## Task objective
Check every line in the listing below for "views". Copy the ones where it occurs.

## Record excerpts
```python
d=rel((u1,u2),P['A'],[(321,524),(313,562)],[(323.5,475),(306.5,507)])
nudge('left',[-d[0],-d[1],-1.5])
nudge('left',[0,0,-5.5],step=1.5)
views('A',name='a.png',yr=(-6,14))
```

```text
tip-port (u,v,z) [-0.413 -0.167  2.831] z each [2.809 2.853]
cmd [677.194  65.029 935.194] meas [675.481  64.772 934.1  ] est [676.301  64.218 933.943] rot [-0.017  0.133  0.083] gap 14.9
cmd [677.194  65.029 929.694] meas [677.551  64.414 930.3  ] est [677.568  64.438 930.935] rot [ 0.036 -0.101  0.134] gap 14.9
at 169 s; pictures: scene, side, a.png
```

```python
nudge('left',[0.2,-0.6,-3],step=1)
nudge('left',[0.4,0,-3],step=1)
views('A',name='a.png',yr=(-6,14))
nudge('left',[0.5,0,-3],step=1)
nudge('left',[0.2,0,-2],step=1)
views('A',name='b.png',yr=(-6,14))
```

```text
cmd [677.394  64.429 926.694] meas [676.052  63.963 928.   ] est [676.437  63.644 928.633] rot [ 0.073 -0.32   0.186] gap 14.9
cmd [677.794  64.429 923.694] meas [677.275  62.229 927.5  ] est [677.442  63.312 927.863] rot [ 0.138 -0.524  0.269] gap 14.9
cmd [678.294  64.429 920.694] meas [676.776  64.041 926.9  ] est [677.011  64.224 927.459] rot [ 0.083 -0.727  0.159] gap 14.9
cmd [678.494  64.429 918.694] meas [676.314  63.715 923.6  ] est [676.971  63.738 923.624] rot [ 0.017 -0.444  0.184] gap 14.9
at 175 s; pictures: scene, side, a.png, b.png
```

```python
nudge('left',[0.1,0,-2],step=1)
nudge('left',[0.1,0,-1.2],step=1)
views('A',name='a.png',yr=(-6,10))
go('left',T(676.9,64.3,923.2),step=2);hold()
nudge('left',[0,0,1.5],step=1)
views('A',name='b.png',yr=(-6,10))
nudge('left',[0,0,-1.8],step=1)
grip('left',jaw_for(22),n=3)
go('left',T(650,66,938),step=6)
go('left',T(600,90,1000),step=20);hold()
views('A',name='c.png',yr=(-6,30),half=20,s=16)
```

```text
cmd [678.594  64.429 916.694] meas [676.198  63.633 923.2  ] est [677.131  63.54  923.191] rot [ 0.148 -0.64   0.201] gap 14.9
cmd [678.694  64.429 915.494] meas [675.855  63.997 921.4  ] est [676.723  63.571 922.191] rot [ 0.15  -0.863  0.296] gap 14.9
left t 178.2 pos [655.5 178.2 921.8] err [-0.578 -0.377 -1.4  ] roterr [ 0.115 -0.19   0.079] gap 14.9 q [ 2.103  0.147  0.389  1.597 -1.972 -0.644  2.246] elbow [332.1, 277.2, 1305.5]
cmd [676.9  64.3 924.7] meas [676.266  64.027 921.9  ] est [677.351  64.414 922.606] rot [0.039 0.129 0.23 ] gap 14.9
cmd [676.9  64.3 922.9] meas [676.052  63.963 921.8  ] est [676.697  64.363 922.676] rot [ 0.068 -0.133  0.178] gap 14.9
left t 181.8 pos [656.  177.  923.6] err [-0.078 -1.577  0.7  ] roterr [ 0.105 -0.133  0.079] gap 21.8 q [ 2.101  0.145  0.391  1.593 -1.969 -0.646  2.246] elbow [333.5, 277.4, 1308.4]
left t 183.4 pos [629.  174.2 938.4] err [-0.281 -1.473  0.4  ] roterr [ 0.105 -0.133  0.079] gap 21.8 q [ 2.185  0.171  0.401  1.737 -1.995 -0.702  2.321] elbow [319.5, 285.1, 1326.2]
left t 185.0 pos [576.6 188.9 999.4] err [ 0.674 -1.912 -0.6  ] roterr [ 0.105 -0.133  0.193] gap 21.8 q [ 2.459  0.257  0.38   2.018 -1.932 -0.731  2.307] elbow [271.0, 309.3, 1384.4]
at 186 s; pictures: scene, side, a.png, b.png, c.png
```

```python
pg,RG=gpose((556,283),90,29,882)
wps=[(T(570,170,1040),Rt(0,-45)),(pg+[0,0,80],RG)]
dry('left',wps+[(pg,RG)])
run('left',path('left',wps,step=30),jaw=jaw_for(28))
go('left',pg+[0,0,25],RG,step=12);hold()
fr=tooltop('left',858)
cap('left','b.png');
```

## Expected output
views('A',name='a.png',yr=(-6,14))
views('A',name='a.png',yr=(-6,14))
views('A',name='b.png',yr=(-6,14))
views('A',name='a.png',yr=(-6,10))
views('A',name='b.png',yr=(-6,10))
views('A',name='c.png',yr=(-6,30),half=20,s=16)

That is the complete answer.